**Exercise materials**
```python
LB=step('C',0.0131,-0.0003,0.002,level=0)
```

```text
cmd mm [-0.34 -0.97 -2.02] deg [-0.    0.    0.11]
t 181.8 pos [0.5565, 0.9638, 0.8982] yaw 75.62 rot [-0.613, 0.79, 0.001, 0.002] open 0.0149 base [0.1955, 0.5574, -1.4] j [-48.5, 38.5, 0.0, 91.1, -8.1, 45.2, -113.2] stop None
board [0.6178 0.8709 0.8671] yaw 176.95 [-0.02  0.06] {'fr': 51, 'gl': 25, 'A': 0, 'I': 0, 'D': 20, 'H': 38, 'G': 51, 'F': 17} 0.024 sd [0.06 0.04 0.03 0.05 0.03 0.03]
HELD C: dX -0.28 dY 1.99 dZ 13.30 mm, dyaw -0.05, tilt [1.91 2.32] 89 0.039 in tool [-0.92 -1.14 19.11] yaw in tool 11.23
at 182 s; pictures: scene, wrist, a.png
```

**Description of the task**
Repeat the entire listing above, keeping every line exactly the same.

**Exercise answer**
```python
LB=step('C',0.0131,-0.0003,0.002,level=0)
```

```text
cmd mm [-0.34 -0.97 -2.02] deg [-0.    0.    0.11]
t 181.8 pos [0.5565, 0.9638, 0.8982] yaw 75.62 rot [-0.613, 0.79, 0.001, 0.002] open 0.0149 base [0.1955, 0.5574, -1.4] j [-48.5, 38.5, 0.0, 91.1, -8.1, 45.2, -113.2] stop None
board [0.6178 0.8709 0.8671] yaw 176.95 [-0.02  0.06] {'fr': 51, 'gl': 25, 'A': 0, 'I': 0, 'D': 20, 'H': 38, 'G': 51, 'F': 17} 0.024 sd [0.06 0.04 0.03 0.05 0.03 0.03]
HELD C: dX -0.28 dY 1.99 dZ 13.30 mm, dyaw -0.05, tilt [1.91 2.32] 89 0.039 in tool [-0.92 -1.14 19.11] yaw in tool 11.23
at 182 s; pictures: scene, wrist, a.png
```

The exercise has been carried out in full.